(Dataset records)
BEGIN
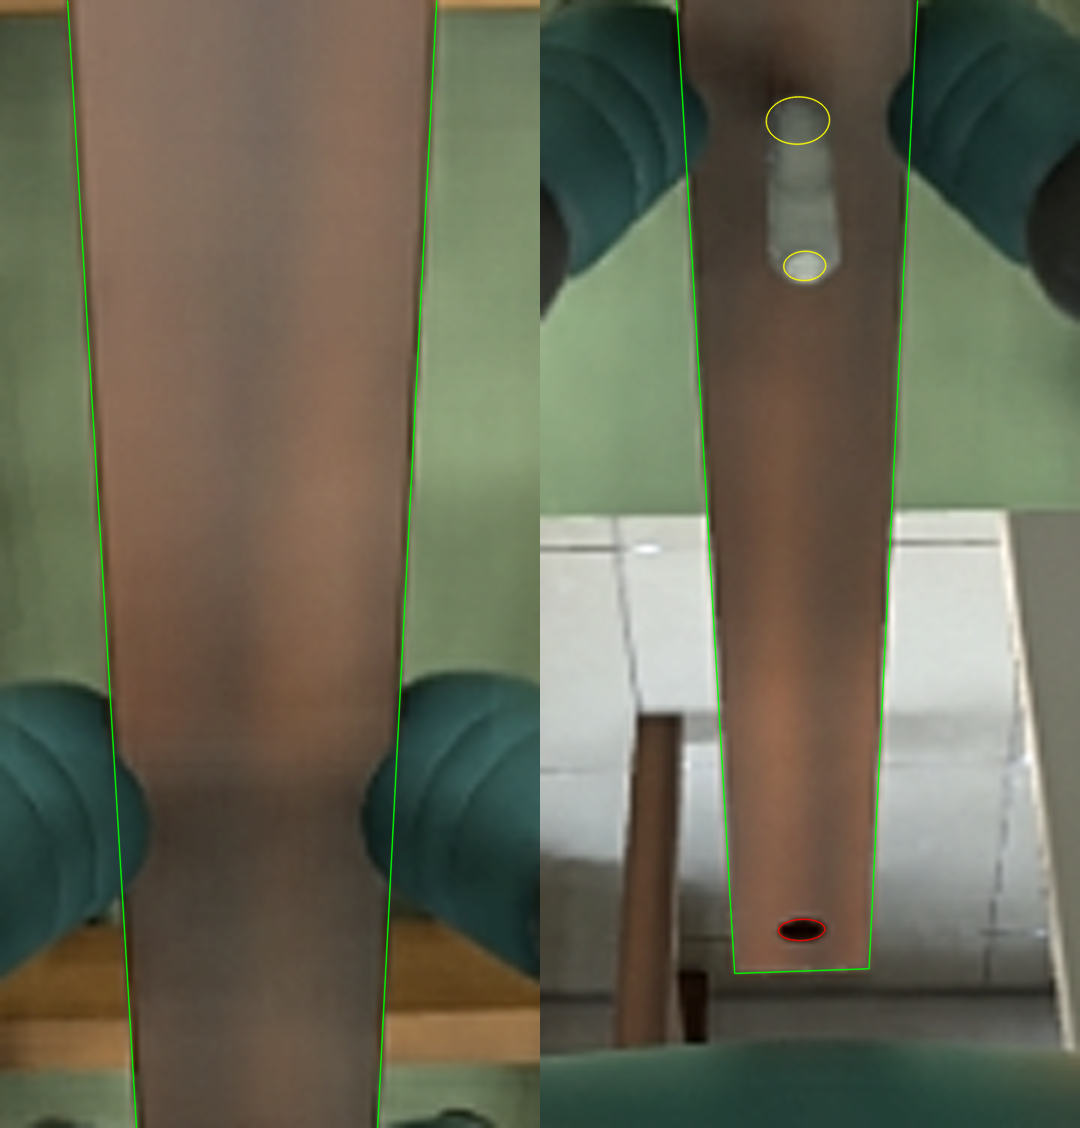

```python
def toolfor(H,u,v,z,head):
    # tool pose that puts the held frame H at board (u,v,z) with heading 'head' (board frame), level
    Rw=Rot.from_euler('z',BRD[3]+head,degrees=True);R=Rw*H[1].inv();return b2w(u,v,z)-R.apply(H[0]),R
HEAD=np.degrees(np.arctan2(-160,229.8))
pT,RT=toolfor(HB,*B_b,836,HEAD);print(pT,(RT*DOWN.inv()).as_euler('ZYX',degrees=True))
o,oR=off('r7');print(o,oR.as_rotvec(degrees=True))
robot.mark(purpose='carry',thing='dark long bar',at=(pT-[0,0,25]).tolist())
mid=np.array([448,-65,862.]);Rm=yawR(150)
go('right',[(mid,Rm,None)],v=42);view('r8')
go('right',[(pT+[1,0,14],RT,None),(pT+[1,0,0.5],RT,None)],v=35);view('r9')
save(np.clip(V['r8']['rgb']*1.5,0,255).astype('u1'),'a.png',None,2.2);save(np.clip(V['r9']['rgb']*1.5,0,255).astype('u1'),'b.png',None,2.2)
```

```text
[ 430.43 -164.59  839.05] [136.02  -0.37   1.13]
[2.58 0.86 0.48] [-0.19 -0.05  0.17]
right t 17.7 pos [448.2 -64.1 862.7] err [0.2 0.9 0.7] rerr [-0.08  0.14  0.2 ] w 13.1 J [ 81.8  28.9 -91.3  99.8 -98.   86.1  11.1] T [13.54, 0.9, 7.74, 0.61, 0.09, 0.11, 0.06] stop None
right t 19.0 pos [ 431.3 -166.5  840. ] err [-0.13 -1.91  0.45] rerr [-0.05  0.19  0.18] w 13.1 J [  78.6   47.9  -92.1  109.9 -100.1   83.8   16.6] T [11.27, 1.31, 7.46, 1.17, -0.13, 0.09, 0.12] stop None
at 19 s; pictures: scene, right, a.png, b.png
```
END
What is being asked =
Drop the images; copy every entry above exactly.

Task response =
```python
def toolfor(H,u,v,z,head):
    # tool pose that puts the held frame H at board (u,v,z) with heading 'head' (board frame), level
    Rw=Rot.from_euler('z',BRD[3]+head,degrees=True);R=Rw*H[1].inv();return b2w(u,v,z)-R.apply(H[0]),R
HEAD=np.degrees(np.arctan2(-160,229.8))
pT,RT=toolfor(HB,*B_b,836,HEAD);print(pT,(RT*DOWN.inv()).as_euler('ZYX',degrees=True))
o,oR=off('r7');print(o,oR.as_rotvec(degrees=True))
robot.mark(purpose='carry',thing='dark long bar',at=(pT-[0,0,25]).tolist())
mid=np.array([448,-65,862.]);Rm=yawR(150)
go('right',[(mid,Rm,None)],v=42);view('r8')
go('right',[(pT+[1,0,14],RT,None),(pT+[1,0,0.5],RT,None)],v=35);view('r9')
save(np.clip(V['r8']['rgb']*1.5,0,255).astype('u1'),'a.png',None,2.2);save(np.clip(V['r9']['rgb']*1.5,0,255).astype('u1'),'b.png',None,2.2)
```

```text
[ 430.43 -164.59  839.05] [136.02  -0.37   1.13]
[2.58 0.86 0.48] [-0.19 -0.05  0.17]
right t 17.7 pos [448.2 -64.1 862.7] err [0.2 0.9 0.7] rerr [-0.08  0.14  0.2 ] w 13.1 J [ 81.8  28.9 -91.3  99.8 -98.   86.1  11.1] T [13.54, 0.9, 7.74, 0.61, 0.09, 0.11, 0.06] stop None
right t 19.0 pos [ 431.3 -166.5  840. ] err [-0.13 -1.91  0.45] rerr [-0.05  0.19  0.18] w 13.1 J [  78.6   47.9  -92.1  109.9 -100.1   83.8   16.6] T [11.27, 1.31, 7.46, 1.17, -0.13, 0.09, 0.12] stop None
at 19 s; pictures: scene, right, a.png, b.png
```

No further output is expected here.